We’ve lost that - I think through fear - fear inspired by seeing what happens to the noncompetitives and those branded losers in present-day society.

Not to go Mr. Apocalyptic on y’all, but maybe we just need a lot more losers.

Cruel irony – the article contains the lamentation “I have NO free time”, yet it’s located on Cracked. I just wasted 90 minutes of time that I do not have, just like I do every time I go to that fucking site.

Difference here: this time you learned something of potentially immense value.

I’ve realized this for years. The American work ethic is delusional. Working hard will not necessarily reward you, and those who are rewarded don’t necessarily work hard. The idea that there is a correlation is little more than a religious belief. Most people who work the hardest reap the leat reward, and those who reap the most reap the least.

I do agree that the notion that life is inherently fair, and the cognitive dissonance that results when people find out that the universe doesn’t care what kind of person you are, or how hard you work is the root of a lot of the anger and resentment and scapegoating of the sort you see among a lot of the have-nots.

I don’t think the point is that there is no correlation between hard work and reward: it’s that most people don’t even grasp what “hard work” is.
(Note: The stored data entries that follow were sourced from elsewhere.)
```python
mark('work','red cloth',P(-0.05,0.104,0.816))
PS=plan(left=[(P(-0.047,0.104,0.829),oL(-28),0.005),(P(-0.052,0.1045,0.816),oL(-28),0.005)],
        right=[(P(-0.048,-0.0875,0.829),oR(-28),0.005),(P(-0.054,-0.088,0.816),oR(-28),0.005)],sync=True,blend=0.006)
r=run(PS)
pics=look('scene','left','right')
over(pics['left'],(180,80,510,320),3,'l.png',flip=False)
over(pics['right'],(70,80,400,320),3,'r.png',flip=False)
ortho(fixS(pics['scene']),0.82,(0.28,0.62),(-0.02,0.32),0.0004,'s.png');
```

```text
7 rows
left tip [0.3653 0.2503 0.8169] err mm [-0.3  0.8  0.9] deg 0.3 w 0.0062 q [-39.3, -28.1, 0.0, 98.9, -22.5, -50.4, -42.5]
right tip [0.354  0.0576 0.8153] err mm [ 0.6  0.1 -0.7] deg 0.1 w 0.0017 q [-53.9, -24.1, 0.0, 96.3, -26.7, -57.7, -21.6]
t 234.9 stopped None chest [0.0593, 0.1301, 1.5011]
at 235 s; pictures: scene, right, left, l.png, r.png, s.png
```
If you consider the American work ethic as basically Calvinist/Protestant - which IMO it is - then the disconnect is even more jarring for people who were shaped by that faith. To give your life over to a company, trade, or profession was godly in itself for many of them.

Oh, I think they know. It’s having to put in more than you get out - having to generate that surplus value that keeps the profit-driven machine going. Although nowadays it’s time and stress more often than muscle and breath.